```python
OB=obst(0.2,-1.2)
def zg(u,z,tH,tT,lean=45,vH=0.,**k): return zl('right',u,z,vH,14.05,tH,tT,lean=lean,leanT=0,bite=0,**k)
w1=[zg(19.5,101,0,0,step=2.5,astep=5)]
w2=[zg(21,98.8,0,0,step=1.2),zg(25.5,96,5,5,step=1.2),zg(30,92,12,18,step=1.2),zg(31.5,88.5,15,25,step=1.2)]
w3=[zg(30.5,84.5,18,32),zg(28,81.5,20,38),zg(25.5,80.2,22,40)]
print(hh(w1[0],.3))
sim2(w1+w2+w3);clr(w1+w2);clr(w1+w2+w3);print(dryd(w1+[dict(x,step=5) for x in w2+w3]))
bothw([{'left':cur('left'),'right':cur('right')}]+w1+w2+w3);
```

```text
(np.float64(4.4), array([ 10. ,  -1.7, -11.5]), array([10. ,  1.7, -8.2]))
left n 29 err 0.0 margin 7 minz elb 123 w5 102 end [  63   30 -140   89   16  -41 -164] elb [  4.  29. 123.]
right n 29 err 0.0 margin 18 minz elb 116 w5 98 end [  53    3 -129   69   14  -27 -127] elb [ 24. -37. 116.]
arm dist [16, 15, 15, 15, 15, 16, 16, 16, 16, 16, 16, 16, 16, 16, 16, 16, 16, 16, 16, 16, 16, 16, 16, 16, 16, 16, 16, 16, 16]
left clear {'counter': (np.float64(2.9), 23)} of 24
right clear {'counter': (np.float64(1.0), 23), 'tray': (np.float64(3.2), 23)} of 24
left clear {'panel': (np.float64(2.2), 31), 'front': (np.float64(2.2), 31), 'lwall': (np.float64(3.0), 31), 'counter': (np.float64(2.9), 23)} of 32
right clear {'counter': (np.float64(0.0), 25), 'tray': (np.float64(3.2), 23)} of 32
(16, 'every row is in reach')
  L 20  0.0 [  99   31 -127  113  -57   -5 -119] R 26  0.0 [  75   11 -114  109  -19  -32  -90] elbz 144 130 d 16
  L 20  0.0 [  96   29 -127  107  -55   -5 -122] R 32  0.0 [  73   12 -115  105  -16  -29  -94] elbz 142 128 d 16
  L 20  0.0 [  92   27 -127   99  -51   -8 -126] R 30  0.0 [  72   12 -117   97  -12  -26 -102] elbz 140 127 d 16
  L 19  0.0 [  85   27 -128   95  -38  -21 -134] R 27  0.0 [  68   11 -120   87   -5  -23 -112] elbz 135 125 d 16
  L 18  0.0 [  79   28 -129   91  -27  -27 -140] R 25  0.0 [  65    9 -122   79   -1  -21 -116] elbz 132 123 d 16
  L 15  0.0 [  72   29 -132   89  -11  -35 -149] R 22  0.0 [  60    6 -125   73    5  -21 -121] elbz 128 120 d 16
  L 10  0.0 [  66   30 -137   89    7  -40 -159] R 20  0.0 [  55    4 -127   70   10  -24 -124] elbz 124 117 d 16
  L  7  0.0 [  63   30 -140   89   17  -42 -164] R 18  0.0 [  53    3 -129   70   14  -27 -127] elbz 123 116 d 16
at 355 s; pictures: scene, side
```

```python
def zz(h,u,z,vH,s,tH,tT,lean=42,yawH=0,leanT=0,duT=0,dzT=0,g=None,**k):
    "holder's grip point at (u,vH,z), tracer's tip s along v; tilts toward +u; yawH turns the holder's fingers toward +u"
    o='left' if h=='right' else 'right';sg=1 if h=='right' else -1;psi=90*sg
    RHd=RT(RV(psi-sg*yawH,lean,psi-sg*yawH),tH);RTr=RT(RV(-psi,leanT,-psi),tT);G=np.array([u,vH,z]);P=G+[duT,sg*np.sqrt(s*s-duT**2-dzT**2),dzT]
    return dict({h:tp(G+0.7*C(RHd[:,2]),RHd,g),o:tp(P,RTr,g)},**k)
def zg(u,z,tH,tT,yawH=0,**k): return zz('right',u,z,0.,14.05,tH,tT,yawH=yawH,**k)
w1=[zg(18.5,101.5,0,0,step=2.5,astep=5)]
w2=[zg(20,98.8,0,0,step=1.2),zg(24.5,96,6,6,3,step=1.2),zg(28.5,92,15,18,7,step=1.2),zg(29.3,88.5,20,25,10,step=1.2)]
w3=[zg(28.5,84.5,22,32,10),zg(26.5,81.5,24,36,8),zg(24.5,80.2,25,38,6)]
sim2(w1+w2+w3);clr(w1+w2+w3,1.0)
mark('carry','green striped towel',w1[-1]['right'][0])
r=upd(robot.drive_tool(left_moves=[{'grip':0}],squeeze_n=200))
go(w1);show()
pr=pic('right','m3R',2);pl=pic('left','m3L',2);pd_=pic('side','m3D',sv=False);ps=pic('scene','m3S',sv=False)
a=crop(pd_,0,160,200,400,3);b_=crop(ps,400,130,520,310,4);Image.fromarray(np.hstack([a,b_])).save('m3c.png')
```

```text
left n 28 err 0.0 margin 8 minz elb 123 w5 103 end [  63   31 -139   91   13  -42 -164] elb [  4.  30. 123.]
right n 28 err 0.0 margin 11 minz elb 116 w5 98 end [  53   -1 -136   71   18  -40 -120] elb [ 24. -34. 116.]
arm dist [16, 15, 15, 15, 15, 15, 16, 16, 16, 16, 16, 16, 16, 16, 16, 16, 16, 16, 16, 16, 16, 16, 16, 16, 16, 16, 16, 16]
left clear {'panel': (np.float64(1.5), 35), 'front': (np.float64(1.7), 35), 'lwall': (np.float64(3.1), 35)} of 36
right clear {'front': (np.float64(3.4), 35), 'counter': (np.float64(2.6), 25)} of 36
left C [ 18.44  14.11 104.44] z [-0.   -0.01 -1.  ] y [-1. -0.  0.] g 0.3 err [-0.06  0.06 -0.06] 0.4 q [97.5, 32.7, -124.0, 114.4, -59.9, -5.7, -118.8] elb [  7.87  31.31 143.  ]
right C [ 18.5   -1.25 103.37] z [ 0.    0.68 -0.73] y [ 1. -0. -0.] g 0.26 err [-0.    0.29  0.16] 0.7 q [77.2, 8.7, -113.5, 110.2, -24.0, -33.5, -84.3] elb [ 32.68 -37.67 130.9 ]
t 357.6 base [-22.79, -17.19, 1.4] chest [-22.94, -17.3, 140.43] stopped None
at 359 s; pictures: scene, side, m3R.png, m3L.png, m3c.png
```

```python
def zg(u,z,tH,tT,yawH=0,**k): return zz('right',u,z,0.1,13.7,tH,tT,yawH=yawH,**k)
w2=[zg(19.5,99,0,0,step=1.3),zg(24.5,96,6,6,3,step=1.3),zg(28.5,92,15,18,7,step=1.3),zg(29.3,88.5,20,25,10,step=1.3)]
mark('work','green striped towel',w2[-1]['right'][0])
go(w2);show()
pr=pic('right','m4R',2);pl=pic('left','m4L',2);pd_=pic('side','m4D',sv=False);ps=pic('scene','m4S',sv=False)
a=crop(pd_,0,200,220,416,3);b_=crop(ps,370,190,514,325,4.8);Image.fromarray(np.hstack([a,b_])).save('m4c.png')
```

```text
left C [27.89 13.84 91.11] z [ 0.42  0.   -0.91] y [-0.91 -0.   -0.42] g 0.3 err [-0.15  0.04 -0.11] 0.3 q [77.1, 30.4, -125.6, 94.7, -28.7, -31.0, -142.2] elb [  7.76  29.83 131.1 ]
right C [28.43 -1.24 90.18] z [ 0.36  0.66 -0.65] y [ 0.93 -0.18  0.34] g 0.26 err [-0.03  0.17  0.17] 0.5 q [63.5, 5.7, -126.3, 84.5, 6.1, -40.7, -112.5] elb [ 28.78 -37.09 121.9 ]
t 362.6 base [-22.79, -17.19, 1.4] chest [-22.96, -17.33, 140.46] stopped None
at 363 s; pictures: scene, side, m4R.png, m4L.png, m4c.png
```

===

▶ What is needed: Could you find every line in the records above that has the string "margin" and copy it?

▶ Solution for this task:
left n 29 err 0.0 margin 7 minz elb 123 w5 102 end [  63   30 -140   89   16  -41 -164] elb [  4.  29. 123.]
right n 29 err 0.0 margin 18 minz elb 116 w5 98 end [  53    3 -129   69   14  -27 -127] elb [ 24. -37. 116.]
left n 28 err 0.0 margin 8 minz elb 123 w5 103 end [  63   31 -139   91   13  -42 -164] elb [  4.  30. 123.]
right n 28 err 0.0 margin 11 minz elb 116 w5 98 end [  53   -1 -136   71   18  -40 -120] elb [ 24. -34. 116.]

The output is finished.